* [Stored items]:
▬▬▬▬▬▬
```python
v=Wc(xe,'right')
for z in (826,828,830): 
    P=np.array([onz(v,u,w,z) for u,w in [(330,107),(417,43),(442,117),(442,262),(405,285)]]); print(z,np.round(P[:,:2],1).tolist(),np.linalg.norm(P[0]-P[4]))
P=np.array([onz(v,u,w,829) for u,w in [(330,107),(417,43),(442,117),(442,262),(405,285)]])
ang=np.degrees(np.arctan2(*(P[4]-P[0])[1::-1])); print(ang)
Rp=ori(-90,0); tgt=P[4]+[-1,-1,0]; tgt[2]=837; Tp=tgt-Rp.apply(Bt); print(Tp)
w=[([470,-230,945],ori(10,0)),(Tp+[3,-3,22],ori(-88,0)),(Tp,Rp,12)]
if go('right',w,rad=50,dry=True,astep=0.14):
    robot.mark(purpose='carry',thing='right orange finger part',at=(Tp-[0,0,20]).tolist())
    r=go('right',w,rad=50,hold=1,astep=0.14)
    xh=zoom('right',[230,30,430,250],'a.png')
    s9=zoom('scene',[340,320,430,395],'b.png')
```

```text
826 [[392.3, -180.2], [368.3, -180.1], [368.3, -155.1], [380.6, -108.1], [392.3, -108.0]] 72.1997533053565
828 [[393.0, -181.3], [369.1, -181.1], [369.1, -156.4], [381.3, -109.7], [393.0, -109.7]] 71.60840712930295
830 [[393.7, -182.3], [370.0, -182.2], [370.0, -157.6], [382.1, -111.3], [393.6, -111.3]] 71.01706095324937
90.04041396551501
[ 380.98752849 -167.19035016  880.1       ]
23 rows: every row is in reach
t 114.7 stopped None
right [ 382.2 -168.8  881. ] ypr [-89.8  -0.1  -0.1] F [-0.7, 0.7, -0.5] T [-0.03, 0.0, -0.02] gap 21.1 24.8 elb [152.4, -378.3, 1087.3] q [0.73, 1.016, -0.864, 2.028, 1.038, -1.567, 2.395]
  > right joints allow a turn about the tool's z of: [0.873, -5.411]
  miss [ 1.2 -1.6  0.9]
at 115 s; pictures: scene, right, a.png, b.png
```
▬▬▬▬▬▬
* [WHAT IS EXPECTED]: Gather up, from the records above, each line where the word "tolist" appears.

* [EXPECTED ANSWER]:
    P=np.array([onz(v,u,w,z) for u,w in [(330,107),(417,43),(442,117),(442,262),(405,285)]]); print(z,np.round(P[:,:2],1).tolist(),np.linalg.norm(P[0]-P[4]))
    robot.mark(purpose='carry',thing='right orange finger part',at=(Tp-[0,0,20]).tolist())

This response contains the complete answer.